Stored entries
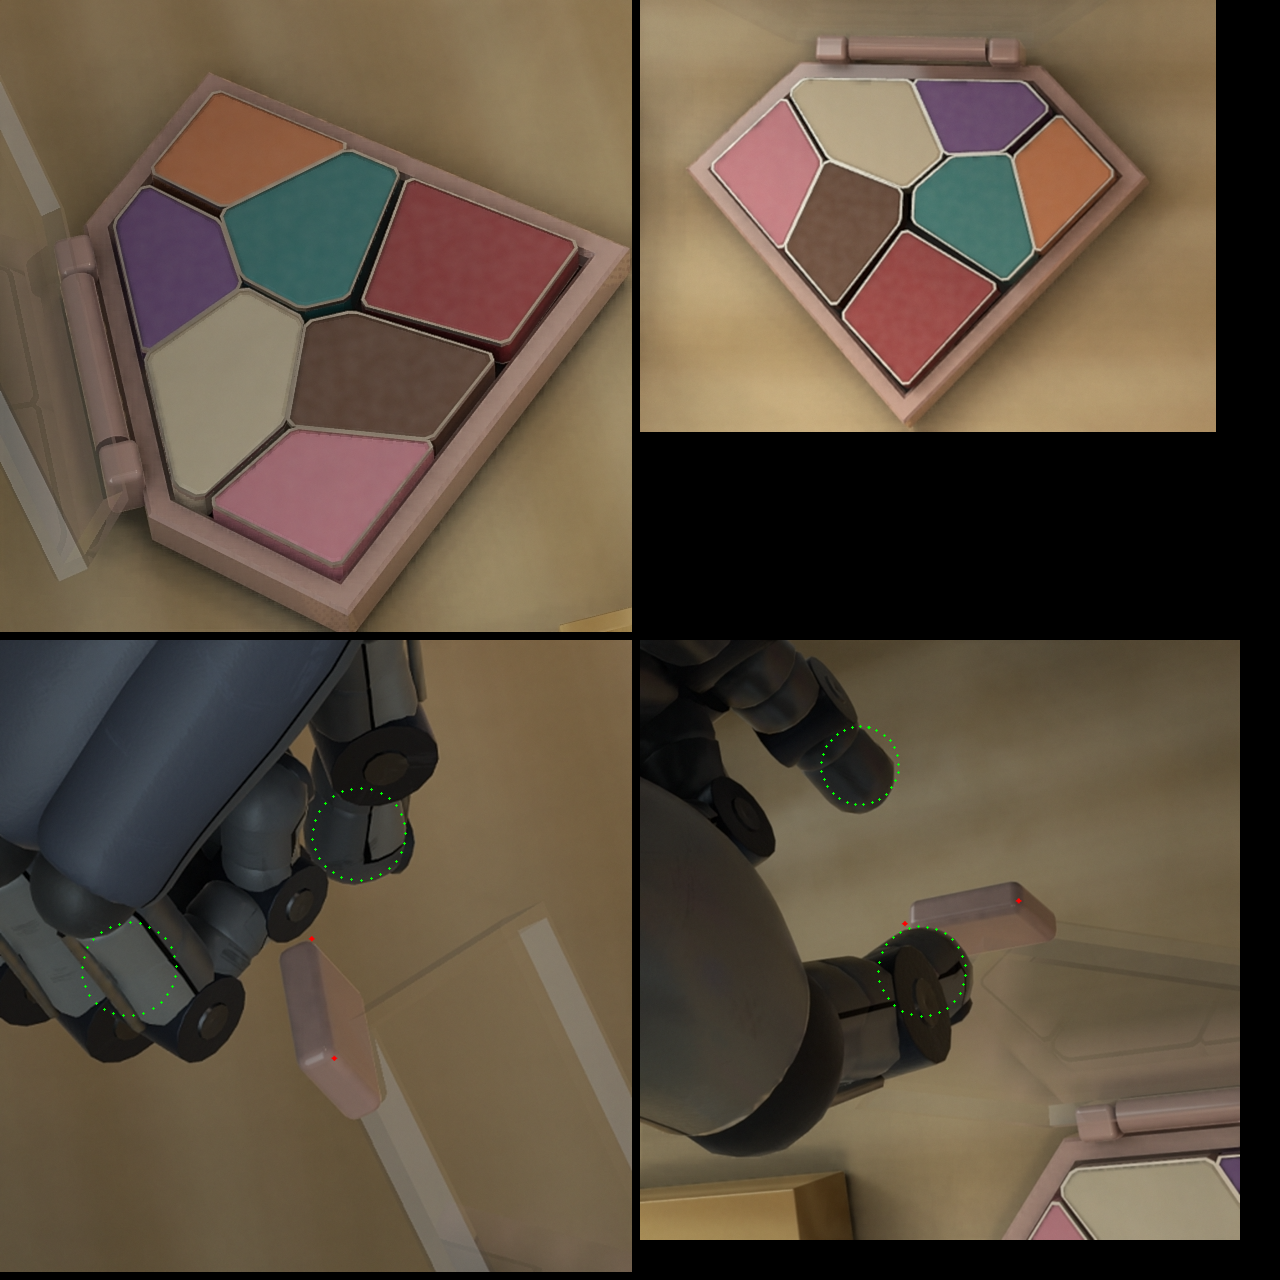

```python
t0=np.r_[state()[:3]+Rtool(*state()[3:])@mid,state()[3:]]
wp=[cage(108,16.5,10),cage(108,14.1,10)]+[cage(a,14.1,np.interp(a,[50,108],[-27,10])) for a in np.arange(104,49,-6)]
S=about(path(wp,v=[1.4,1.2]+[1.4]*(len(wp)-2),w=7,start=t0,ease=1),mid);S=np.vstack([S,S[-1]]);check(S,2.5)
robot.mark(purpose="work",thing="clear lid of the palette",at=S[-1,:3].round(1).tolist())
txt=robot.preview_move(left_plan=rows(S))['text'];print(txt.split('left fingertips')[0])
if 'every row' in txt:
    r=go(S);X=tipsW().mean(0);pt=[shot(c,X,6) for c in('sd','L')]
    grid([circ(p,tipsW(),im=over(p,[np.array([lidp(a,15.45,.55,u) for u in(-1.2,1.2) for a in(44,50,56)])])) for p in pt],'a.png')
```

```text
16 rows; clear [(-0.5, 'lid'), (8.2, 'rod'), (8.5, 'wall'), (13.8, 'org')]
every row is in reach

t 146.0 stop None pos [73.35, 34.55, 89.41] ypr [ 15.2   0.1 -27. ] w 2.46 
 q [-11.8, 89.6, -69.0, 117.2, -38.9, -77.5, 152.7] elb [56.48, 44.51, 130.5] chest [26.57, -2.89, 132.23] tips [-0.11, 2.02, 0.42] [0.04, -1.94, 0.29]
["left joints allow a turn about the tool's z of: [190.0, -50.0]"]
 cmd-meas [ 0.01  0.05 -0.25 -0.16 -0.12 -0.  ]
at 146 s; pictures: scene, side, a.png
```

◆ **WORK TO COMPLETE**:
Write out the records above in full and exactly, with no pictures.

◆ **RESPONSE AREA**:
```python
t0=np.r_[state()[:3]+Rtool(*state()[3:])@mid,state()[3:]]
wp=[cage(108,16.5,10),cage(108,14.1,10)]+[cage(a,14.1,np.interp(a,[50,108],[-27,10])) for a in np.arange(104,49,-6)]
S=about(path(wp,v=[1.4,1.2]+[1.4]*(len(wp)-2),w=7,start=t0,ease=1),mid);S=np.vstack([S,S[-1]]);check(S,2.5)
robot.mark(purpose="work",thing="clear lid of the palette",at=S[-1,:3].round(1).tolist())
txt=robot.preview_move(left_plan=rows(S))['text'];print(txt.split('left fingertips')[0])
if 'every row' in txt:
    r=go(S);X=tipsW().mean(0);pt=[shot(c,X,6) for c in('sd','L')]
    grid([circ(p,tipsW(),im=over(p,[np.array([lidp(a,15.45,.55,u) for u in(-1.2,1.2) for a in(44,50,56)])])) for p in pt],'a.png')
```

```text
16 rows; clear [(-0.5, 'lid'), (8.2, 'rod'), (8.5, 'wall'), (13.8, 'org')]
every row is in reach

t 146.0 stop None pos [73.35, 34.55, 89.41] ypr [ 15.2   0.1 -27. ] w 2.46 
 q [-11.8, 89.6, -69.0, 117.2, -38.9, -77.5, 152.7] elb [56.48, 44.51, 130.5] chest [26.57, -2.89, 132.23] tips [-0.11, 2.02, 0.42] [0.04, -1.94, 0.29]
["left joints allow a turn about the tool's z of: [190.0, -50.0]"]
 cmd-meas [ 0.01  0.05 -0.25 -0.16 -0.12 -0.  ]
at 146 s; pictures: scene, side, a.png
```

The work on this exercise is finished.